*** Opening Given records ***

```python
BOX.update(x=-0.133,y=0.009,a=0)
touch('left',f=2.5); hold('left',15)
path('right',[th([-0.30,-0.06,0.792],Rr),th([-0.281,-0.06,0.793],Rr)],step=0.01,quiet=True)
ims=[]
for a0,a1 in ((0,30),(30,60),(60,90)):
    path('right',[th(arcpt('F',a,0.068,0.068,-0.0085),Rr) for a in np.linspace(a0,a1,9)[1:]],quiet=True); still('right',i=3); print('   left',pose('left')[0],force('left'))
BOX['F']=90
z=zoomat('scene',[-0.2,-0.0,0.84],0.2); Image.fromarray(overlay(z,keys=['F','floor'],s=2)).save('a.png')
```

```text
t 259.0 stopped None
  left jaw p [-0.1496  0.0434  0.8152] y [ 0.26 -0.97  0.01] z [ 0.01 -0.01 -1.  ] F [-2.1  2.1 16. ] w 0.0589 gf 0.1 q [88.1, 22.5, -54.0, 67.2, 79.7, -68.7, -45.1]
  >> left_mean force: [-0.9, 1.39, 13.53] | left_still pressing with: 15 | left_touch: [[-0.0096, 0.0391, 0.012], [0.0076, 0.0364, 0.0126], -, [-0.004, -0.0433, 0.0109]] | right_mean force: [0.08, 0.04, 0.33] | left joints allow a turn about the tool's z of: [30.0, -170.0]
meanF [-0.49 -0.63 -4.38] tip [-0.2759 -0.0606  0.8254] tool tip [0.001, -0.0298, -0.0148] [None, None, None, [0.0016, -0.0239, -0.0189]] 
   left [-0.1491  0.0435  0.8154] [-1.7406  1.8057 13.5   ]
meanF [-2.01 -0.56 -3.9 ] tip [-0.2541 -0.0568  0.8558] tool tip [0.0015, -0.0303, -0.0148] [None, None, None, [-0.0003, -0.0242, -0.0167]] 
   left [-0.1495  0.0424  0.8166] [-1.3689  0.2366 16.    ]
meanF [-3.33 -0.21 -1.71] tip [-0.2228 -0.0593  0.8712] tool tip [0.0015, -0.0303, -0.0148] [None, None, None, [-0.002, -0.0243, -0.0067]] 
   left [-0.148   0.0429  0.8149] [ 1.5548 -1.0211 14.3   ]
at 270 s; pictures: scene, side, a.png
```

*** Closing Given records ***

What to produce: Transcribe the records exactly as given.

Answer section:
```python
BOX.update(x=-0.133,y=0.009,a=0)
touch('left',f=2.5); hold('left',15)
path('right',[th([-0.30,-0.06,0.792],Rr),th([-0.281,-0.06,0.793],Rr)],step=0.01,quiet=True)
ims=[]
for a0,a1 in ((0,30),(30,60),(60,90)):
    path('right',[th(arcpt('F',a,0.068,0.068,-0.0085),Rr) for a in np.linspace(a0,a1,9)[1:]],quiet=True); still('right',i=3); print('   left',pose('left')[0],force('left'))
BOX['F']=90
z=zoomat('scene',[-0.2,-0.0,0.84],0.2); Image.fromarray(overlay(z,keys=['F','floor'],s=2)).save('a.png')
```

```text
t 259.0 stopped None
  left jaw p [-0.1496  0.0434  0.8152] y [ 0.26 -0.97  0.01] z [ 0.01 -0.01 -1.  ] F [-2.1  2.1 16. ] w 0.0589 gf 0.1 q [88.1, 22.5, -54.0, 67.2, 79.7, -68.7, -45.1]
  >> left_mean force: [-0.9, 1.39, 13.53] | left_still pressing with: 15 | left_touch: [[-0.0096, 0.0391, 0.012], [0.0076, 0.0364, 0.0126], -, [-0.004, -0.0433, 0.0109]] | right_mean force: [0.08, 0.04, 0.33] | left joints allow a turn about the tool's z of: [30.0, -170.0]
meanF [-0.49 -0.63 -4.38] tip [-0.2759 -0.0606  0.8254] tool tip [0.001, -0.0298, -0.0148] [None, None, None, [0.0016, -0.0239, -0.0189]] 
   left [-0.1491  0.0435  0.8154] [-1.7406  1.8057 13.5   ]
meanF [-2.01 -0.56 -3.9 ] tip [-0.2541 -0.0568  0.8558] tool tip [0.0015, -0.0303, -0.0148] [None, None, None, [-0.0003, -0.0242, -0.0167]] 
   left [-0.1495  0.0424  0.8166] [-1.3689  0.2366 16.    ]
meanF [-3.33 -0.21 -1.71] tip [-0.2228 -0.0593  0.8712] tool tip [0.0015, -0.0303, -0.0148] [None, None, None, [-0.002, -0.0243, -0.0067]] 
   left [-0.148   0.0429  0.8149] [ 1.5548 -1.0211 14.3   ]
at 270 s; pictures: scene, side, a.png
```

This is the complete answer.